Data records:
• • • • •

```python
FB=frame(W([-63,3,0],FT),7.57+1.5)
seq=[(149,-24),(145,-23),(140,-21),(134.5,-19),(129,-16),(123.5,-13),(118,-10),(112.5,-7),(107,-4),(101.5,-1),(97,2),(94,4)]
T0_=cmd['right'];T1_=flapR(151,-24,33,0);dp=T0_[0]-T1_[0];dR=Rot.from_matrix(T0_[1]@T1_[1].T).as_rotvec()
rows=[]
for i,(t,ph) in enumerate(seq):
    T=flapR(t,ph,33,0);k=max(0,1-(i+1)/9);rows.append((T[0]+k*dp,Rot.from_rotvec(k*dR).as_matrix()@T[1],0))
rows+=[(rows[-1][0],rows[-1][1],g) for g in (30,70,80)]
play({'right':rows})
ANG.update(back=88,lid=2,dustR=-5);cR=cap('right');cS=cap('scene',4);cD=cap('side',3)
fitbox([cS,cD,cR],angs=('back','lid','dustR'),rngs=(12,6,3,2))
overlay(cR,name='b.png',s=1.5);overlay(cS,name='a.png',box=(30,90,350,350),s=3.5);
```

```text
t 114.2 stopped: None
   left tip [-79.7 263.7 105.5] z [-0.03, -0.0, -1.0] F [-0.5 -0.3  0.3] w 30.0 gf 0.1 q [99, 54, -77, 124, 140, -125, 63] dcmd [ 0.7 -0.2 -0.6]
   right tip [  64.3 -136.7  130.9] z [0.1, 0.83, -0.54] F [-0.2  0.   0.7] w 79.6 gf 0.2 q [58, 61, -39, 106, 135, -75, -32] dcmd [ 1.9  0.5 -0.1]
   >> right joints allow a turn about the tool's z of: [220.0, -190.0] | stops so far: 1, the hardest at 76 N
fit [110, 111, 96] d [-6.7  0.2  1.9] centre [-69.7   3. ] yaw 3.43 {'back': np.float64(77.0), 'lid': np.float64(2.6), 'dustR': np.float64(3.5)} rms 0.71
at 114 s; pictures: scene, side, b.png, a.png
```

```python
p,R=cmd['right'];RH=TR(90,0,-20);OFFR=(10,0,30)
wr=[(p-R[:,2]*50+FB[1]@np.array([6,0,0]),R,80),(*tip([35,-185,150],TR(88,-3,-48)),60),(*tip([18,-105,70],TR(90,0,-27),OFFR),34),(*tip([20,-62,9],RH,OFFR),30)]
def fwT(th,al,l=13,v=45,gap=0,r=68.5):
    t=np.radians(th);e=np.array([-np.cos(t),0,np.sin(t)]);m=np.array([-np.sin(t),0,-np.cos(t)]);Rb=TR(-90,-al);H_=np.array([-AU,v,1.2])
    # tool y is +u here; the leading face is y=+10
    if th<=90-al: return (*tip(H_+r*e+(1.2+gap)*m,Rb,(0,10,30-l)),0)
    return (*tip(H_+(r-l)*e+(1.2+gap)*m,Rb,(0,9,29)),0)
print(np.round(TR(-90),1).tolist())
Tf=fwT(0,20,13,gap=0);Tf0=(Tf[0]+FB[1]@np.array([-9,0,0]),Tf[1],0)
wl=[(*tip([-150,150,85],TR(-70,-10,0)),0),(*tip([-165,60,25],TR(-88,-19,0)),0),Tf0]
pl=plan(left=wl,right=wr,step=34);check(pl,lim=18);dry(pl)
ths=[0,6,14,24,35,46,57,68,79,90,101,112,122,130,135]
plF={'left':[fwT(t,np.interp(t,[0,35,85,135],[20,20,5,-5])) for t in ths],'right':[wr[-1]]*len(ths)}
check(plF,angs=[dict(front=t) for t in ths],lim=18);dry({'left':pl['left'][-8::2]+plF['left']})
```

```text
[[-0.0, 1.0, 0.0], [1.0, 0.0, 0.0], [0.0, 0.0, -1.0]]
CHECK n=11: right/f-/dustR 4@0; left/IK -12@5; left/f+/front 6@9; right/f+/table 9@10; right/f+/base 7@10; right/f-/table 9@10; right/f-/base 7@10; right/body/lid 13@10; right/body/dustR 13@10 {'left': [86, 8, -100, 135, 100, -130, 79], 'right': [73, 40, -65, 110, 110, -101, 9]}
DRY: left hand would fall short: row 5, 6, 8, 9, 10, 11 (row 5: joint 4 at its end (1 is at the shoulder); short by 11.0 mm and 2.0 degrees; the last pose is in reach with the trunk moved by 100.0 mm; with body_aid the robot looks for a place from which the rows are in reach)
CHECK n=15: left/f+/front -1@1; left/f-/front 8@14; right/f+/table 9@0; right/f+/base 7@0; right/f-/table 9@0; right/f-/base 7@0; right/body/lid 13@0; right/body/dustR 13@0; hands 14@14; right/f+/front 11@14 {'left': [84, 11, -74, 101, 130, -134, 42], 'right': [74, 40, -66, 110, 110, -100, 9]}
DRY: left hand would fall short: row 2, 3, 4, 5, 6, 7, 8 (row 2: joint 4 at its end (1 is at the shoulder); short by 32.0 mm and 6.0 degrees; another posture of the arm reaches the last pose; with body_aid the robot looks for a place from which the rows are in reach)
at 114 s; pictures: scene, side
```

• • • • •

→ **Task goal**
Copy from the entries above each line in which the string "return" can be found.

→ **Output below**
    if th<=90-al: return (*tip(H_+r*e+(1.2+gap)*m,Rb,(0,10,30-l)),0)
    return (*tip(H_+(r-l)*e+(1.2+gap)*m,Rb,(0,9,29)),0)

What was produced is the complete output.